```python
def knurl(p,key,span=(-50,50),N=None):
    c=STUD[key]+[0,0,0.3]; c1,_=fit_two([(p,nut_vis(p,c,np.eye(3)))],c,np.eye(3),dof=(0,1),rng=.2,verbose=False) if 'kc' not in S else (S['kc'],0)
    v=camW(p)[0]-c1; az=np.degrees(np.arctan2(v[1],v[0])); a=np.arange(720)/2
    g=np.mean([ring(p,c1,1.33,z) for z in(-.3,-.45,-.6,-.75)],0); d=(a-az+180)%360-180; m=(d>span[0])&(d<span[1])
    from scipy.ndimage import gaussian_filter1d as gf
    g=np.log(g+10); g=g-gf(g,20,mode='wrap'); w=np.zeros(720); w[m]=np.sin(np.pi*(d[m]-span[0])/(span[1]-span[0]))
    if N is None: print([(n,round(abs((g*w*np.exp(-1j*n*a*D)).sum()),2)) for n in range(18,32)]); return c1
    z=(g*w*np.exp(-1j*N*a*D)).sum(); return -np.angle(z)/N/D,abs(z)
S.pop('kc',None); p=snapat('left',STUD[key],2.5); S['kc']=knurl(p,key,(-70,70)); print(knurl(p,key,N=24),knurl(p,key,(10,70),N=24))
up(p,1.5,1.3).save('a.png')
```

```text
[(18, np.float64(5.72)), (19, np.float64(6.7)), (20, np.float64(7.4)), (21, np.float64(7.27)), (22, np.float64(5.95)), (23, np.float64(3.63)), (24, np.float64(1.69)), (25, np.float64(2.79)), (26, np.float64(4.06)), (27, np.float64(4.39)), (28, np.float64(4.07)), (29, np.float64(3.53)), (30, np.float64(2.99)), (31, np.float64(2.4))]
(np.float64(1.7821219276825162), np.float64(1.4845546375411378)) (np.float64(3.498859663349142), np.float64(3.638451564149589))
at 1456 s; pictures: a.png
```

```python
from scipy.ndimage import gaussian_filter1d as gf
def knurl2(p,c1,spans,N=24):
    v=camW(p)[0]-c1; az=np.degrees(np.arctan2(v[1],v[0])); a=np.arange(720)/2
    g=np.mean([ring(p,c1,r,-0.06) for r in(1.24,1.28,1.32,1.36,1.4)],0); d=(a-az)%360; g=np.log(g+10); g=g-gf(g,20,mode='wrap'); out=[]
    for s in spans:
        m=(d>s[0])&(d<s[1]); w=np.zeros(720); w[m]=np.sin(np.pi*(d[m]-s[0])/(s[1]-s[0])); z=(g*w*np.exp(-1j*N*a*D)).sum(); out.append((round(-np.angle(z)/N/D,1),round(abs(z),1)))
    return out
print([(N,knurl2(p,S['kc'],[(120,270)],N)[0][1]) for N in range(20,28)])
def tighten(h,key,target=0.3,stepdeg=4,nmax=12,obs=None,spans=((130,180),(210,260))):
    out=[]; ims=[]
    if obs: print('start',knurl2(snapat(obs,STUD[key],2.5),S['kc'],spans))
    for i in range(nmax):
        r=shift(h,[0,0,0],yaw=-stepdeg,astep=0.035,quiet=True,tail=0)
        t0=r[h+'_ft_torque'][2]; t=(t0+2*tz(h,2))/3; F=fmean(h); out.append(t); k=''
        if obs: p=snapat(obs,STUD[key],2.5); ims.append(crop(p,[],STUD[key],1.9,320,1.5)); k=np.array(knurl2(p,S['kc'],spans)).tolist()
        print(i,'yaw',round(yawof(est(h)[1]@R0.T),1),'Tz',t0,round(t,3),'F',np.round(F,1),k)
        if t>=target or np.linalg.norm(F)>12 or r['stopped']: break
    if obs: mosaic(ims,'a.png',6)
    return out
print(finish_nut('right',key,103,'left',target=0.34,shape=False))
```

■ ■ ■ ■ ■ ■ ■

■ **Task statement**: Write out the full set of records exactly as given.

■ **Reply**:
```python
def knurl(p,key,span=(-50,50),N=None):
    c=STUD[key]+[0,0,0.3]; c1,_=fit_two([(p,nut_vis(p,c,np.eye(3)))],c,np.eye(3),dof=(0,1),rng=.2,verbose=False) if 'kc' not in S else (S['kc'],0)
    v=camW(p)[0]-c1; az=np.degrees(np.arctan2(v[1],v[0])); a=np.arange(720)/2
    g=np.mean([ring(p,c1,1.33,z) for z in(-.3,-.45,-.6,-.75)],0); d=(a-az+180)%360-180; m=(d>span[0])&(d<span[1])
    from scipy.ndimage import gaussian_filter1d as gf
    g=np.log(g+10); g=g-gf(g,20,mode='wrap'); w=np.zeros(720); w[m]=np.sin(np.pi*(d[m]-span[0])/(span[1]-span[0]))
    if N is None: print([(n,round(abs((g*w*np.exp(-1j*n*a*D)).sum()),2)) for n in range(18,32)]); return c1
    z=(g*w*np.exp(-1j*N*a*D)).sum(); return -np.angle(z)/N/D,abs(z)
S.pop('kc',None); p=snapat('left',STUD[key],2.5); S['kc']=knurl(p,key,(-70,70)); print(knurl(p,key,N=24),knurl(p,key,(10,70),N=24))
up(p,1.5,1.3).save('a.png')
```

```text
[(18, np.float64(5.72)), (19, np.float64(6.7)), (20, np.float64(7.4)), (21, np.float64(7.27)), (22, np.float64(5.95)), (23, np.float64(3.63)), (24, np.float64(1.69)), (25, np.float64(2.79)), (26, np.float64(4.06)), (27, np.float64(4.39)), (28, np.float64(4.07)), (29, np.float64(3.53)), (30, np.float64(2.99)), (31, np.float64(2.4))]
(np.float64(1.7821219276825162), np.float64(1.4845546375411378)) (np.float64(3.498859663349142), np.float64(3.638451564149589))
at 1456 s; pictures: a.png
```

```python
from scipy.ndimage import gaussian_filter1d as gf
def knurl2(p,c1,spans,N=24):
    v=camW(p)[0]-c1; az=np.degrees(np.arctan2(v[1],v[0])); a=np.arange(720)/2
    g=np.mean([ring(p,c1,r,-0.06) for r in(1.24,1.28,1.32,1.36,1.4)],0); d=(a-az)%360; g=np.log(g+10); g=g-gf(g,20,mode='wrap'); out=[]
    for s in spans:
        m=(d>s[0])&(d<s[1]); w=np.zeros(720); w[m]=np.sin(np.pi*(d[m]-s[0])/(s[1]-s[0])); z=(g*w*np.exp(-1j*N*a*D)).sum(); out.append((round(-np.angle(z)/N/D,1),round(abs(z),1)))
    return out
print([(N,knurl2(p,S['kc'],[(120,270)],N)[0][1]) for N in range(20,28)])
def tighten(h,key,target=0.3,stepdeg=4,nmax=12,obs=None,spans=((130,180),(210,260))):
    out=[]; ims=[]
    if obs: print('start',knurl2(snapat(obs,STUD[key],2.5),S['kc'],spans))
    for i in range(nmax):
        r=shift(h,[0,0,0],yaw=-stepdeg,astep=0.035,quiet=True,tail=0)
        t0=r[h+'_ft_torque'][2]; t=(t0+2*tz(h,2))/3; F=fmean(h); out.append(t); k=''
        if obs: p=snapat(obs,STUD[key],2.5); ims.append(crop(p,[],STUD[key],1.9,320,1.5)); k=np.array(knurl2(p,S['kc'],spans)).tolist()
        print(i,'yaw',round(yawof(est(h)[1]@R0.T),1),'Tz',t0,round(t,3),'F',np.round(F,1),k)
        if t>=target or np.linalg.norm(F)>12 or r['stopped']: break
    if obs: mosaic(ims,'a.png',6)
    return out
print(finish_nut('right',key,103,'left',target=0.34,shape=False))
```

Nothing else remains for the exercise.